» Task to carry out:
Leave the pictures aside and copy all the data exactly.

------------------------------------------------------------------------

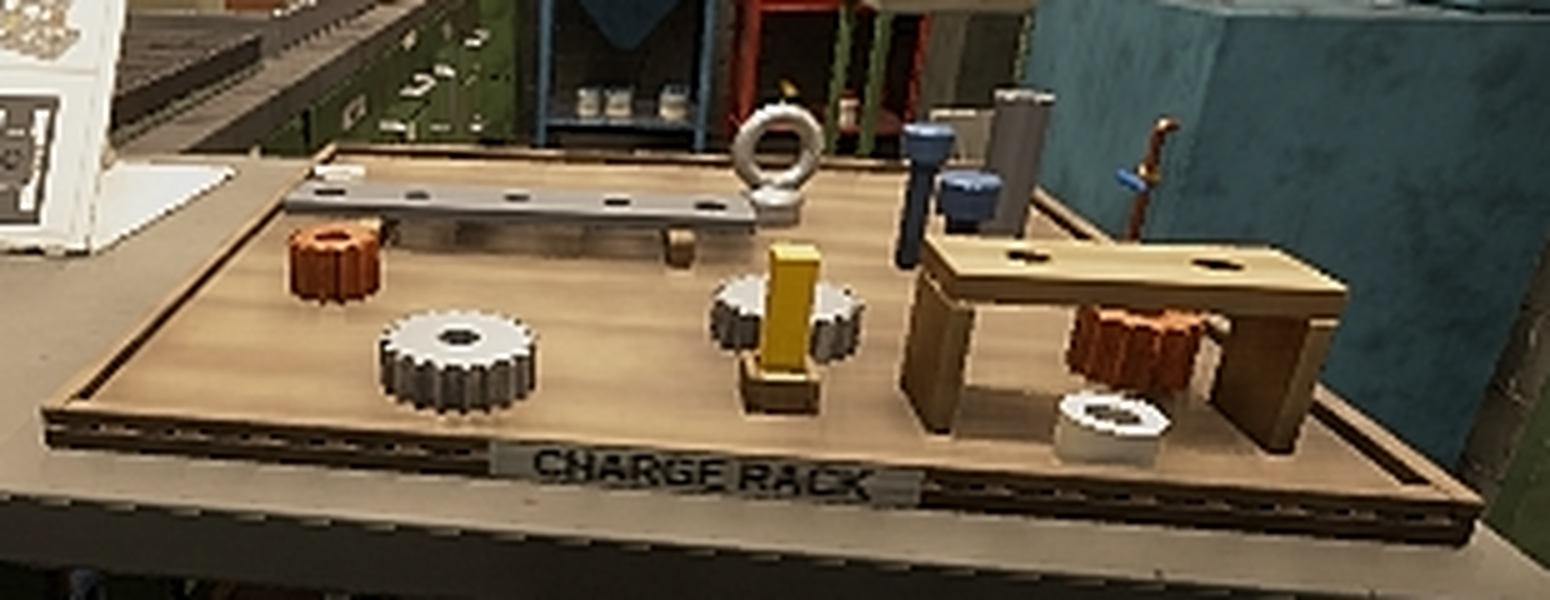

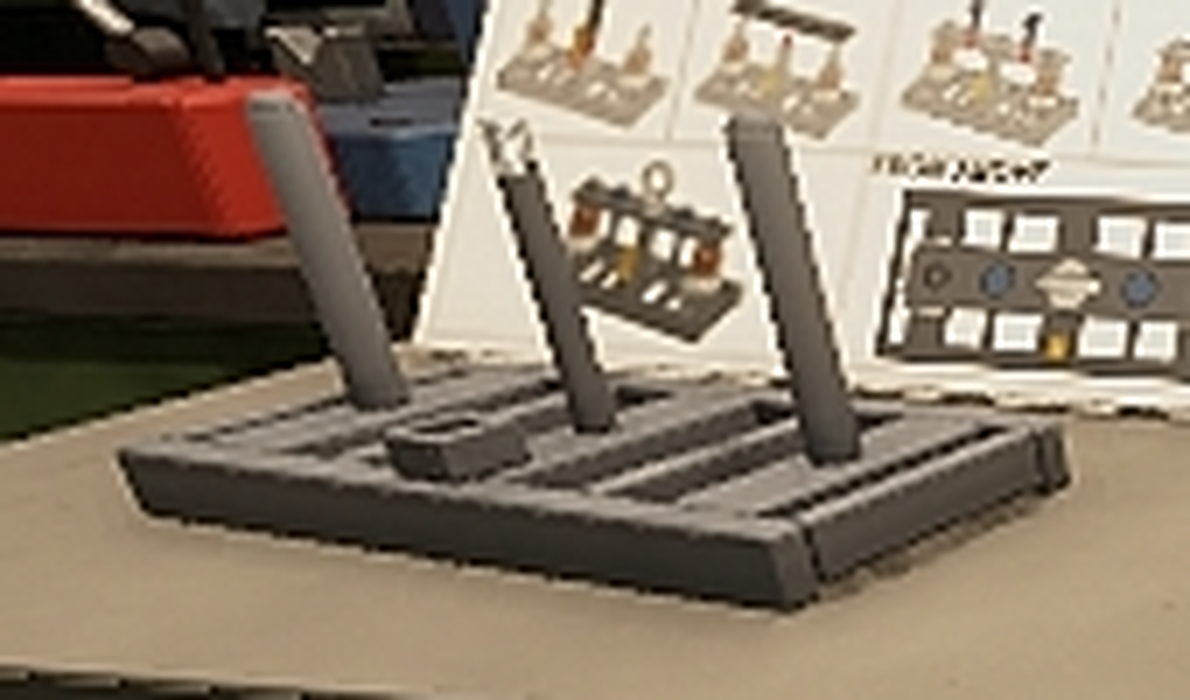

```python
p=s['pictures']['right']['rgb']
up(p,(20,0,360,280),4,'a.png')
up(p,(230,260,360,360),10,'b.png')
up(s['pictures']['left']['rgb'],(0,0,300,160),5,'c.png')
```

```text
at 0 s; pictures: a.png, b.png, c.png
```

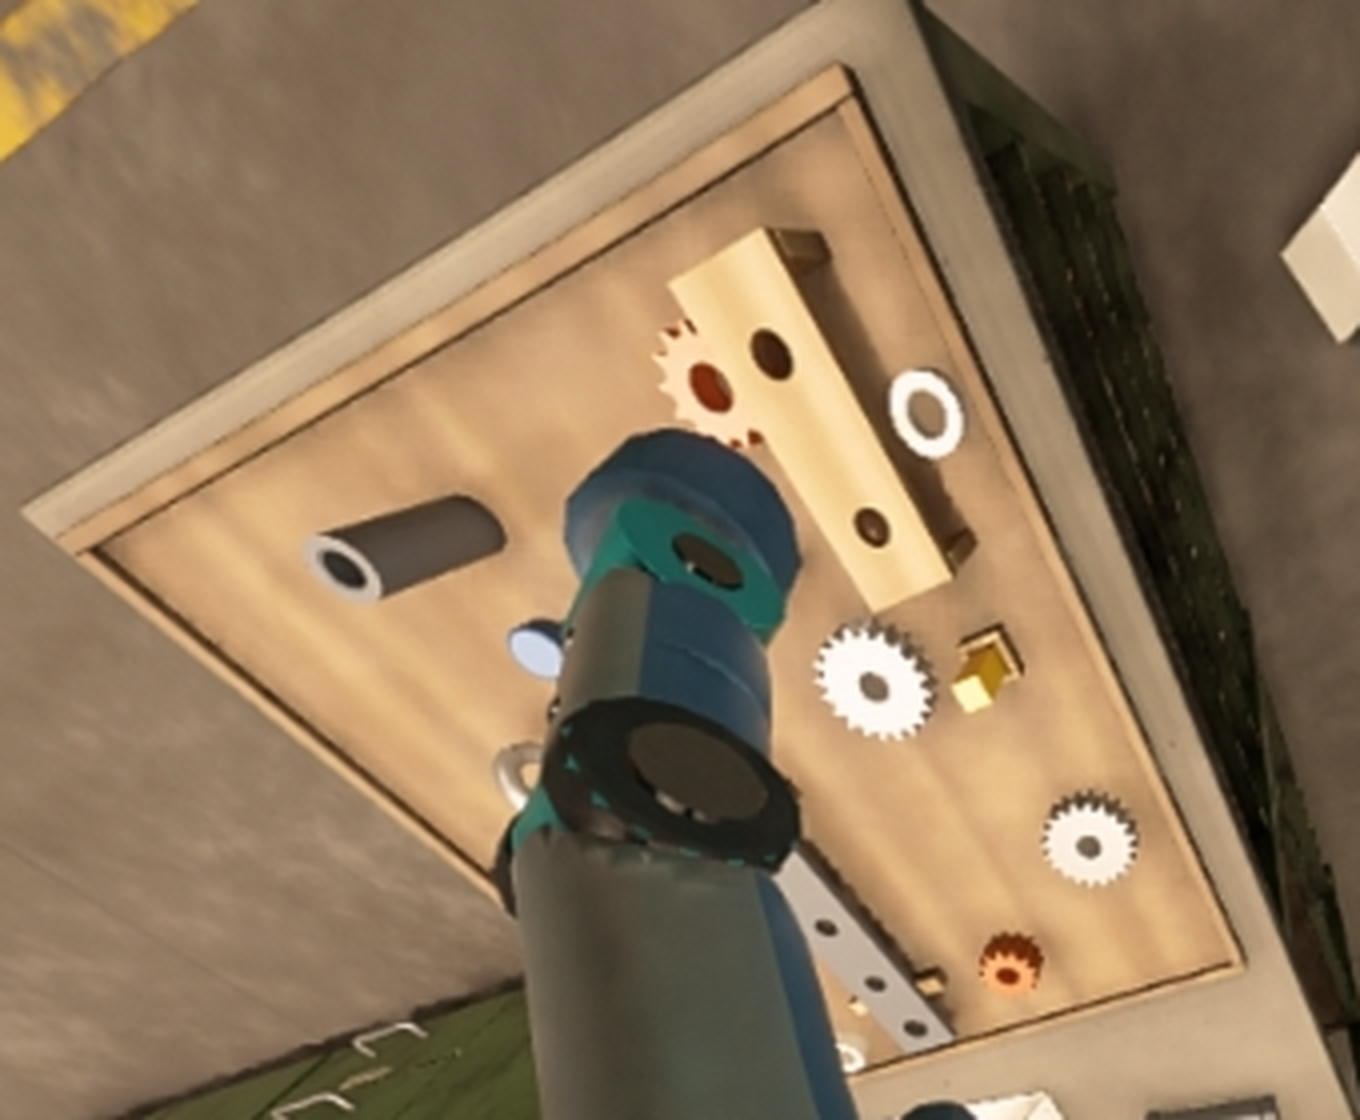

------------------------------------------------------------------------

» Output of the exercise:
```python
p=s['pictures']['right']['rgb']
up(p,(20,0,360,280),4,'a.png')
up(p,(230,260,360,360),10,'b.png')
up(s['pictures']['left']['rgb'],(0,0,300,160),5,'c.png')
```

```text
at 0 s; pictures: a.png, b.png, c.png
```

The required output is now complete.